Rien à gagner pour les aides-soignants
Si basculer dans le privé s'accompagne de nombreux bénéfices pour les infirmiers et les médecins, la situation est nettement différente pour les aides-soignants. "Pour nous, il n'y a rien à gagner dans le privé comparé au public", tranche auprès de franceinfo Ed*, aide-soignant dans un établissement public de la région lyonnaise. "Il y a aussi des mauvaises conditions de travail dans le privé, comme dans les Ehpad. De plus, le salaire est très bas et non négociable puisque c'est l'ARS [agence régionale de santé] qui fixe les prix et non la structure", explique-t-il.

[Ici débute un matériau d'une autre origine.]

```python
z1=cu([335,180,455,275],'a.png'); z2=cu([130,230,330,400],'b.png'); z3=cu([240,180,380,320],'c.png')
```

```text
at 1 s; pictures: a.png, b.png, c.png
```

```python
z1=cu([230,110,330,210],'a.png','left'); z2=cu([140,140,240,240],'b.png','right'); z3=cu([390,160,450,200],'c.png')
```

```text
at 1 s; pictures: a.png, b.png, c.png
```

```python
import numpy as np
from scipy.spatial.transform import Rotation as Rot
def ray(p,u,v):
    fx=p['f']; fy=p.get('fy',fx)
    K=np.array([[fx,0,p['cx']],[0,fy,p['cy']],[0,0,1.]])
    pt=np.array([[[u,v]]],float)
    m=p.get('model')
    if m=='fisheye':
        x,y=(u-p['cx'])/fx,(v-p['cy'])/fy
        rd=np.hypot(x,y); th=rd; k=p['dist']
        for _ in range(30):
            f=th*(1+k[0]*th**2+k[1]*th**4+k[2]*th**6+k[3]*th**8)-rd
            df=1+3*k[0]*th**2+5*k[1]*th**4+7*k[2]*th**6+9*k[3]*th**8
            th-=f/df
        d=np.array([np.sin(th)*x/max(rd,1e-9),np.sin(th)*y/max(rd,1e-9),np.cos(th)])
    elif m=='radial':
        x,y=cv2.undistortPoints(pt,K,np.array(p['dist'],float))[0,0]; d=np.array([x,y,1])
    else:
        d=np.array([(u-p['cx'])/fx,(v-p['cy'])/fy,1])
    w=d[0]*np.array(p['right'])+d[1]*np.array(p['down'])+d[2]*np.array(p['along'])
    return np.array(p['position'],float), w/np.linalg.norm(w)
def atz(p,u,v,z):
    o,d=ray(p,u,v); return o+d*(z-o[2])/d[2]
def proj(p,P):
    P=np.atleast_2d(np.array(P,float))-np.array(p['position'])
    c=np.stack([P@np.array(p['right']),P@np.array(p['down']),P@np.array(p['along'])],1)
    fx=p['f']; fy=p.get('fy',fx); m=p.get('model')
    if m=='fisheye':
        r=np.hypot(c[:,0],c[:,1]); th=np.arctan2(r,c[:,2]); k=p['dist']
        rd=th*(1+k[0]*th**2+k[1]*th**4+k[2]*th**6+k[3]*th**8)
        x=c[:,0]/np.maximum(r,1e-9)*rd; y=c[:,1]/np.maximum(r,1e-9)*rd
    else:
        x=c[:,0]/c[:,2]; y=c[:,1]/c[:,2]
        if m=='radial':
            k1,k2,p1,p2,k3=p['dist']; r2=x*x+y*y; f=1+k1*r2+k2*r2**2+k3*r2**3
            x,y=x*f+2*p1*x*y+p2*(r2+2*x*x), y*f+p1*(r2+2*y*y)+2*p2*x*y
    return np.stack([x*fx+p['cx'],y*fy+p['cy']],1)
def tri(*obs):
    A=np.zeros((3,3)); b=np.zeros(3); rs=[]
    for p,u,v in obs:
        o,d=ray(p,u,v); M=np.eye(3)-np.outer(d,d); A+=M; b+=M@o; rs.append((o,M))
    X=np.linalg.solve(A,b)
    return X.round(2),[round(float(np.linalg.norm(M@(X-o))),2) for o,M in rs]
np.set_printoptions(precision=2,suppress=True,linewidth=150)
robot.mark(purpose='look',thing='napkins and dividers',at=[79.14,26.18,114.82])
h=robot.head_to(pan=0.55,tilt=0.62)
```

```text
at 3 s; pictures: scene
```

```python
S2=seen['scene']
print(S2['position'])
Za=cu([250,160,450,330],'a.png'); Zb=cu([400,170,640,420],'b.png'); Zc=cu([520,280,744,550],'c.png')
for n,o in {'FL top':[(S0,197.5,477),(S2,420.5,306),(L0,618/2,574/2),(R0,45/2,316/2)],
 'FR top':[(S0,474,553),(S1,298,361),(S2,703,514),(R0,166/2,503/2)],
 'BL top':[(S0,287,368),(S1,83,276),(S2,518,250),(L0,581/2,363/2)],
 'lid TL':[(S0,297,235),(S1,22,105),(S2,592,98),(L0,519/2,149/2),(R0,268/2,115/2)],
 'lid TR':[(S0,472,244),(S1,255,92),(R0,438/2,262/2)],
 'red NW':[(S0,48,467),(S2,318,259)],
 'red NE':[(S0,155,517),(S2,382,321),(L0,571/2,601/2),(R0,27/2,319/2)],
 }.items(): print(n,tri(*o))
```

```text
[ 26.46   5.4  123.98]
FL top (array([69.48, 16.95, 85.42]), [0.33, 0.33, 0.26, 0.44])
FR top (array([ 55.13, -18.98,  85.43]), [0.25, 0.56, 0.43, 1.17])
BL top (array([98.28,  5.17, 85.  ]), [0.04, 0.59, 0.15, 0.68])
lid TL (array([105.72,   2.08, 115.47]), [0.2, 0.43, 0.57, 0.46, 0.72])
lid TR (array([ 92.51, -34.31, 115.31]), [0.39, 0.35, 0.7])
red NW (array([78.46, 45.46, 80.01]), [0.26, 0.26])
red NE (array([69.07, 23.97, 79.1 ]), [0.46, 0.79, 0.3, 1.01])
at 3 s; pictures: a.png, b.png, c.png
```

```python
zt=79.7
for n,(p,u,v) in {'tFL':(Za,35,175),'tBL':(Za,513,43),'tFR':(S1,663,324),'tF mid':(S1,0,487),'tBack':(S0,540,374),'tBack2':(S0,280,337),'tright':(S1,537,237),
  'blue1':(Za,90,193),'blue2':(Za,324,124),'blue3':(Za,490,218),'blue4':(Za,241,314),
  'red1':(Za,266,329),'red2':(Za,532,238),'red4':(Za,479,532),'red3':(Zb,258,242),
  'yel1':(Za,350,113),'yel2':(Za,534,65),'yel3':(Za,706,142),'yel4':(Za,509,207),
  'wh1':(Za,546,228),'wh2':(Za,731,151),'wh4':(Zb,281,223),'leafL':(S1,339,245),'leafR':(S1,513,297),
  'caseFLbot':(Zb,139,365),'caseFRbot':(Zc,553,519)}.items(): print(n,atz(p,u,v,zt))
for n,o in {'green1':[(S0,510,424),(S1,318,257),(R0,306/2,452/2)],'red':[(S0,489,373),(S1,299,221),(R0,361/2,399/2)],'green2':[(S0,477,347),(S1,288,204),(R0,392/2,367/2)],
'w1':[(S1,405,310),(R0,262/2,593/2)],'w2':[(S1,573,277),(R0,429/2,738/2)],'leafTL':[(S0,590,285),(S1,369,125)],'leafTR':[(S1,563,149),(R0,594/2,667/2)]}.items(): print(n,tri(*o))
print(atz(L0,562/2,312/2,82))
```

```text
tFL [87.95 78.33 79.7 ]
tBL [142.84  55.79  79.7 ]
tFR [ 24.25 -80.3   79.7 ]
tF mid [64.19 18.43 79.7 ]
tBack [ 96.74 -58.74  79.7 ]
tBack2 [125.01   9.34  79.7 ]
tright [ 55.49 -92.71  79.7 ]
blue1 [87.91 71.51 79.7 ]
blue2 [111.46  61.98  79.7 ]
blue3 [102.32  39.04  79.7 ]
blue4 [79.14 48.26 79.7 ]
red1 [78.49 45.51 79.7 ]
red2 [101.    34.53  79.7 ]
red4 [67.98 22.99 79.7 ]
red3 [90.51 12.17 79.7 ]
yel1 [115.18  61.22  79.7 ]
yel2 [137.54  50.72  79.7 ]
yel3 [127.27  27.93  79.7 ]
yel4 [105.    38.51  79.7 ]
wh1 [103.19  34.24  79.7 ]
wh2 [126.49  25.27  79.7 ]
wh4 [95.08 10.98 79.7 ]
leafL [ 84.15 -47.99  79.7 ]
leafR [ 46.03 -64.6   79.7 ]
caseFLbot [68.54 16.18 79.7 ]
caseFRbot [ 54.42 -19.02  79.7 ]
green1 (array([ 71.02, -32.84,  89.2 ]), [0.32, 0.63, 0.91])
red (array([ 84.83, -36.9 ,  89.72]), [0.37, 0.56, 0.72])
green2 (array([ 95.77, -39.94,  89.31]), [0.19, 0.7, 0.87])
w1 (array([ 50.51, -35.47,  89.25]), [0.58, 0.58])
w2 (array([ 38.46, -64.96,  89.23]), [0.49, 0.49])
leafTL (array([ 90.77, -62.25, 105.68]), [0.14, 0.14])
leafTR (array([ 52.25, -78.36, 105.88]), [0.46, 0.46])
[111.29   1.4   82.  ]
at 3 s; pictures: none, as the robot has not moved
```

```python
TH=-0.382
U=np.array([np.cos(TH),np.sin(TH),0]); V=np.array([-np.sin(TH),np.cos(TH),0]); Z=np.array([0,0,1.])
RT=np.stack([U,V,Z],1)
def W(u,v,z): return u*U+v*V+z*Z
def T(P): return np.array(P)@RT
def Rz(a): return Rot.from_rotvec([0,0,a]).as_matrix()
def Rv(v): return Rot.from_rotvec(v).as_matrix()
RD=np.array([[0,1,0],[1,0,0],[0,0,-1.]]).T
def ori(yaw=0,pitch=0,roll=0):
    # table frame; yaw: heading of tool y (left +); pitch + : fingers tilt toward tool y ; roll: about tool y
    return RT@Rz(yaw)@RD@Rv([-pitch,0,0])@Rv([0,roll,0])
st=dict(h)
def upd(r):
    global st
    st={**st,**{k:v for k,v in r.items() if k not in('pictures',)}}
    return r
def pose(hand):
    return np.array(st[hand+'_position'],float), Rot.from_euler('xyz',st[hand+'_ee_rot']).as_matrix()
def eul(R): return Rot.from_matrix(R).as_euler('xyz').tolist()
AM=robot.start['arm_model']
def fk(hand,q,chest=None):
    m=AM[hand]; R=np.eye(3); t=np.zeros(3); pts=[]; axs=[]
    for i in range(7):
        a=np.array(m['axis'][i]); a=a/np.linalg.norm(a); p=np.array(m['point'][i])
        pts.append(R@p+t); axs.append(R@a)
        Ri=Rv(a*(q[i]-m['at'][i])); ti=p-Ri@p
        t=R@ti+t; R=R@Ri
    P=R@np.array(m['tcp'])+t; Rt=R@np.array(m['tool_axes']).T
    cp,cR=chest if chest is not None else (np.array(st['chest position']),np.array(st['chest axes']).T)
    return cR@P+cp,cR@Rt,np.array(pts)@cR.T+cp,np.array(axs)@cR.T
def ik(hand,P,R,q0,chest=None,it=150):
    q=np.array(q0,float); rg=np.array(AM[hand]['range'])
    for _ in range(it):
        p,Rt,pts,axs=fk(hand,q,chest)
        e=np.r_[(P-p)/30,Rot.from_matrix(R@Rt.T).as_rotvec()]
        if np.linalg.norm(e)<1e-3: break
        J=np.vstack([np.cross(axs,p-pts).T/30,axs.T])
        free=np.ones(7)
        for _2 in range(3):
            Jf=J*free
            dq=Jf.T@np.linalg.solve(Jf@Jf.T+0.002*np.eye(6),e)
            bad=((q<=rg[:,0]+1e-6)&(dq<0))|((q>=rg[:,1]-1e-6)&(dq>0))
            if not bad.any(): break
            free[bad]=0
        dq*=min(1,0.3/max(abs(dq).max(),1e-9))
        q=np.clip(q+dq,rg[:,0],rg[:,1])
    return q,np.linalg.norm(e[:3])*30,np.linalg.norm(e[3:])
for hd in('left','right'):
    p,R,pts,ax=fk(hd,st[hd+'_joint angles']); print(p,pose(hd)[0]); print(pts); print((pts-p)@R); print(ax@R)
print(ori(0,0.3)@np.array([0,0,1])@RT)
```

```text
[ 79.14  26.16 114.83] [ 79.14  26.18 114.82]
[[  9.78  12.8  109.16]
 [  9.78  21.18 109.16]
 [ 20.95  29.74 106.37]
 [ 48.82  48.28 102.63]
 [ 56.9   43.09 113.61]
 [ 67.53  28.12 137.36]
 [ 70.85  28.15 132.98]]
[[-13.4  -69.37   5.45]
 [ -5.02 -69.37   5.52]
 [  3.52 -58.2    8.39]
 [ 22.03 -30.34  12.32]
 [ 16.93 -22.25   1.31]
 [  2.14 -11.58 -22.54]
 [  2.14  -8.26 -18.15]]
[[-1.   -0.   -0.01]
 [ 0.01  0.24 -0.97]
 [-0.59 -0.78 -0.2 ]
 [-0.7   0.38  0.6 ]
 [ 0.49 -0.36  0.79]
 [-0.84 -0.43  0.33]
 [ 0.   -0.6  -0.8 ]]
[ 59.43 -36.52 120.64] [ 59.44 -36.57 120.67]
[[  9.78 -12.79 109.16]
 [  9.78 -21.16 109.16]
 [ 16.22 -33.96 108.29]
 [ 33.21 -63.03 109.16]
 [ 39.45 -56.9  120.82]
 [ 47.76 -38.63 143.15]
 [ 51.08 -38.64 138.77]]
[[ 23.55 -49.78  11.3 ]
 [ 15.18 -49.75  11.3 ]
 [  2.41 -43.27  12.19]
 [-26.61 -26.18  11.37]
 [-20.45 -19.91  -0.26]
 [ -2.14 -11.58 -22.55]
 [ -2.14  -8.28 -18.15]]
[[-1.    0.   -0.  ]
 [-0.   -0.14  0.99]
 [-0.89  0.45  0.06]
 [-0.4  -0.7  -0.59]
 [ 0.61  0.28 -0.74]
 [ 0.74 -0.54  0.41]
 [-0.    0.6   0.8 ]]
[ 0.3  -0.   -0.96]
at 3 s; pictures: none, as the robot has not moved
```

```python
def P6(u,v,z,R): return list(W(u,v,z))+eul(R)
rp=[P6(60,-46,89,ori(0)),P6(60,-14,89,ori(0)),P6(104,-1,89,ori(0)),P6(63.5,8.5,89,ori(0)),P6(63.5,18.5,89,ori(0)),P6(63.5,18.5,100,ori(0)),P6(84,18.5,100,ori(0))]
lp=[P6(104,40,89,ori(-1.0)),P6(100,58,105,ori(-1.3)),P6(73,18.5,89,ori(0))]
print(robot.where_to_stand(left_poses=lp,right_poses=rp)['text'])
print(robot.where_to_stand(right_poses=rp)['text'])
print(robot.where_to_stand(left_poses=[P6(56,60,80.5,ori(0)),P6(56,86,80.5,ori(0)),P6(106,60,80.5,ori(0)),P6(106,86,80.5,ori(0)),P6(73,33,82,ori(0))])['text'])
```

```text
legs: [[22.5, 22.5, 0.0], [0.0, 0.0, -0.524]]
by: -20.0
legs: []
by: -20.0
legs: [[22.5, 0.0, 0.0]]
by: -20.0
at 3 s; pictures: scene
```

L'évolution de carrière pour les aides-soignants est nulle dans le privé, alors que dans le public, on peut passer des concours pour accéder à des emplois de catégorie A.
Ed, aide-soignant dans le publicà franceinfo
Ed assure à franceinfo ne pas vouloir quitter l'hôpital public malgré les contraintes : "Je suis mobilisable à 100%, 24 heures sur 24. Par exemple, si demain il y a un plan blanc [déclenché en cas de situation sanitaire exceptionnelle] et que l'hôpital m'appelle, je dois y aller. C'est normal, c'est le service public."
Cet attachement au service public est partagé par une anesthésiste parisienne, syndiquée depuis peu, qui souhaite garder l'anonymat. Après avoir envisagé de quitter l'hôpital en 2016, elle a finalement décidé de rester. "C'est une vraie richesse de notre pays de pouvoir soigner les plus pauvres, défend-elle auprès de franceinfo. Tant mieux si ça pète, peut-être que cela va faire bouger les choses."
Mais combien de temps le personnel hospitalier va-t-il tenir ? Pierre, manipulateur radio à l'hôpital des enfants au CHU de Purpan, à Toulouse, fait état de son ras-le-bol auprès de franceinfo. Il n'est pas sûr de trouver la force de continuer : "On charge la mule, on charge, on charge, et à un moment donné, quand il n'y a aucune reconnaissance, que du mépris, pas de moyens… J'en arrive même à penser à démissionner."